И вот я осиротел. Ушел единственный человек, который действительно любил и знал меня с раннего детства. Брэндон встретил меня в те годы, когда я был всего лишь младшим сыном короля, принял мою сторону, когда Артур считался законным наследником.
Я протянул руку к величественному гробу.
— Я люблю тебя, — произнес я с проникновенностью, какой не слышала от меня ни одна женщина.
Словно давая обет, я прижал ладонь к черному бархату и надолго замер в печальном молчании. Внезапно мою задумчивость нарушило тактичное покашливание, донесшееся из темной глубины храма. Рыцари терпеливо ждали, когда я соизволю освободить место возле погребального помоста для ритуального всенощного бдения. Я значительно сократил его срок — шел уже третий час ночи, скоро начнет светать.
С рассветом наступит день похорон Брэндона. Убрав руку с гроба, я оставил друга в покое, который и сам попытаюсь обрести в оставшиеся короткие ночные часы.

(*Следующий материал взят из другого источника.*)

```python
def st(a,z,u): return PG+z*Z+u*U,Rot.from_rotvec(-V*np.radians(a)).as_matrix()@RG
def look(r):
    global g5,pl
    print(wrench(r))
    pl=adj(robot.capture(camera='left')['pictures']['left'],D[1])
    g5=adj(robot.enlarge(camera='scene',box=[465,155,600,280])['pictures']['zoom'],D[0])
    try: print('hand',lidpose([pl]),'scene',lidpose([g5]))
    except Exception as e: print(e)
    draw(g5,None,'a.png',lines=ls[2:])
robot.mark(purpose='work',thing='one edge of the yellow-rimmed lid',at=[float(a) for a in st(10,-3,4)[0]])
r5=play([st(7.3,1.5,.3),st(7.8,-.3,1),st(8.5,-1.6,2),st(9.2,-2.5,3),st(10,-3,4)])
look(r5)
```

Государственные похороны, как и все прочие важные церемонии, проводились строго по протоколу. Моя бабушка, Маргарита Бофор, установила точные правила, коим надлежало неукоснительно следовать при рождении, венчании и похоронах высокородных особ. Она полагала, что каждое из этих событий связано с божественным таинством, а незыблемость и величие ритуала укрепят эту связь, побудив Господа ниспослать нам благодать и поддержку на долгие годы последующего бытия. Возможно, она была права. В любом случае я подчинялся ее эдикту и верил, что он угоден Господу.
* * *
Похороны назначили на восемь утра, после торжественного шествия началась поминальная служба. Целую ночь по покойному герцогу трезвонили колокола. После краткого благовеста из девяти ударов, возвестивших о кончине мужа, последовала череда из шестидесяти ударов, по одному на каждый год прожитой им жизни.